You will want to know if someone specific that you have been in contact with is sick. This reads like you are pointing out the main reason for why we do contact tracing in the first place as a negative leakage path.

> I won’t know who they are, but I can at least grab aggregate information about where coronavirus getters travel.

You do not know who they are, you can track an infected persons movement (assuming 100% coverage) at most over a single day. Existing tracking using Bluetooth and other signals a typical smartphone puts out already allows you to do more. The problem in this scenario is a lack of customer protection rights, not one of the proposal being bad.

> Increased hit rate of stationary / marketing beacons

Again, that's a policy issue more than a technical one and pretty US centric. As you correctly point out it also isn't new. The data they gather now will likely be less useful than what they can get with the broken MAC randomization stuff phones put out before.

> Leakage of information when someone isn’t sick

The alternative to the first bullet point is running around infected. The second point seems unrelated to the method of contact tracing. With existing manual contact tracing, the health authority could also tell you that you're infected and get your DNA.

> Fraud resistance

Most civilized countries have central reporting for positive test results, making the fraud resistance argument moot. This supplements existing, manual, contact tracing. The proposal itself has nothing to do with that part of the workflow, it merely helps app developers to take care of a crucial and previously hard part of the stack and suggests a well designed crypto scheme to ensure privacy in the scope of the exchanged data itself.

The only realistic scenario in here seems like that of existing stationary marketing beacons, which I'd propose to look at in terms of realism and the tradeoff between the status quo of manual contact tracing (which is inefficient, labor intensive, and error prone). In the realism aspect, marketing firms are hardly on the edge of technology. How likely is it for a major player to upgrade their systems with this tracking capability in the timeframe of the pandemic? What insight do they gather on those infected? If you're infected you would have to realistically share a few days worth of keys.


> The technique is limited in time, after the pandemic I'm hoping usage will drop to zero.

Do you think it's likely that, if successful, this same technique would be proposed to reduce the negative economic impact from the traditional seasonal flu in future?

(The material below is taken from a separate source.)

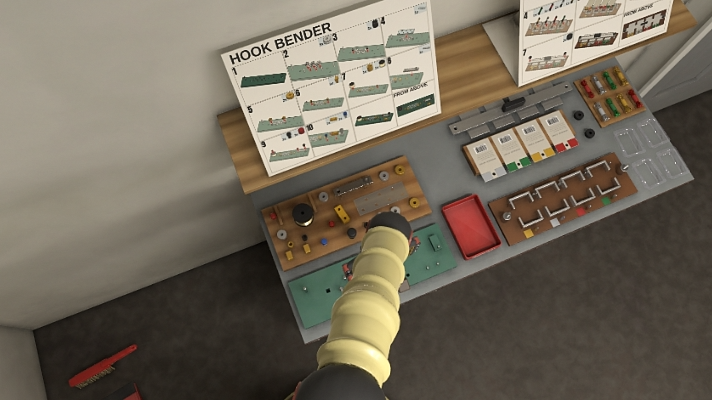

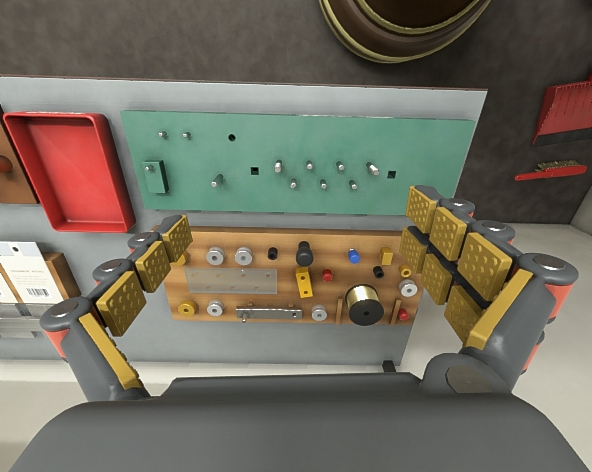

I'm not a doctor but it is my understanding that the traditional flu is an impractical target for this type of contact tracing due to various reasons and would not make much sense. At any rate, this is a huge measure even if the privacy impact is limited. As a German I don't particularly like tracking of any kind and am relatively certain that extending the measure beyond the scenario of a pandemic wouldn't go over well with the population where I live.

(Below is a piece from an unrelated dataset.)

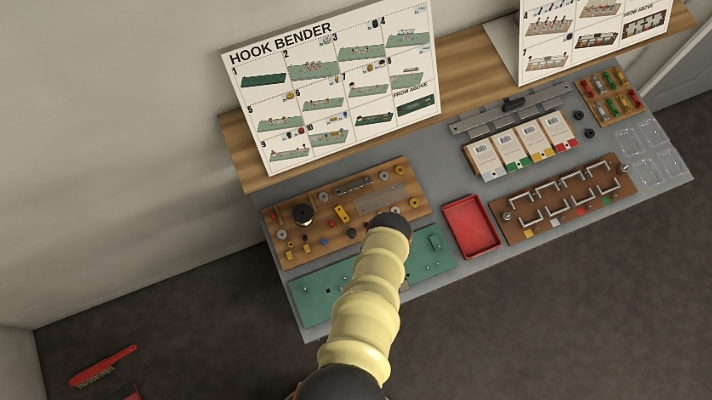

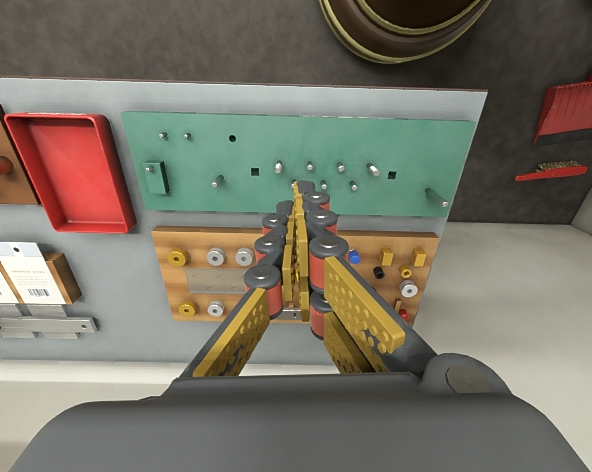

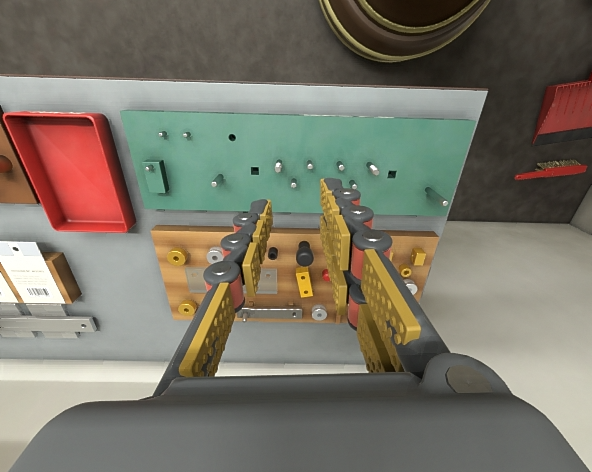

> I'm hoping usage will drop to zero

>impractical target

It seems like you might not be empathizing with how governments or bad actors or opportunistic companies think.

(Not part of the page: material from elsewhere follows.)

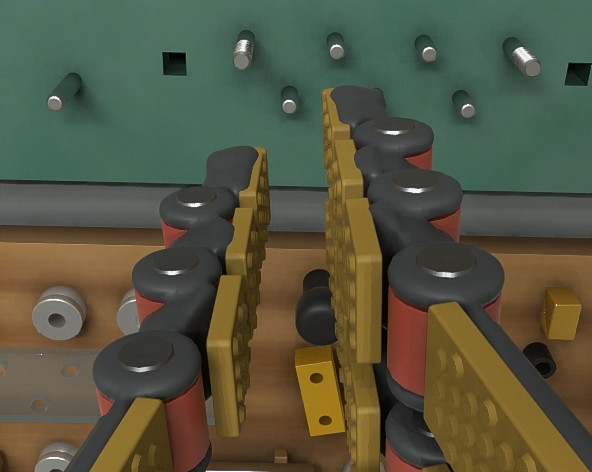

the advantage to beacon operators isn't entirely from the new packets, it's also from having people's BT on all the time


Yeah but that's one of these constructed arguments. "People" outside of our community already had BT enabled all the time. That's not a new "leakage path" introduced by a protocol designed with privacy in mind.

This one for example https://m.rover.io/more-straight-goods-on-location-bluetooth... is from 2017 and estimates BT enabled percentage at above 60%. I'd bet with recent tech developments that number only went up.


thanks for this link


re 'central reporting for positive test results' -- can you go into more detail? what systems are in place for this in the US or europe?


I can only speak for the situation in Germany, here manual contact tracing and tracking of infectious diseases is done through a chain of local and federal health authorities and data is processed by them together with some, publicly funded I believe, institutes. I would assume the CDC to have a similar role in the US.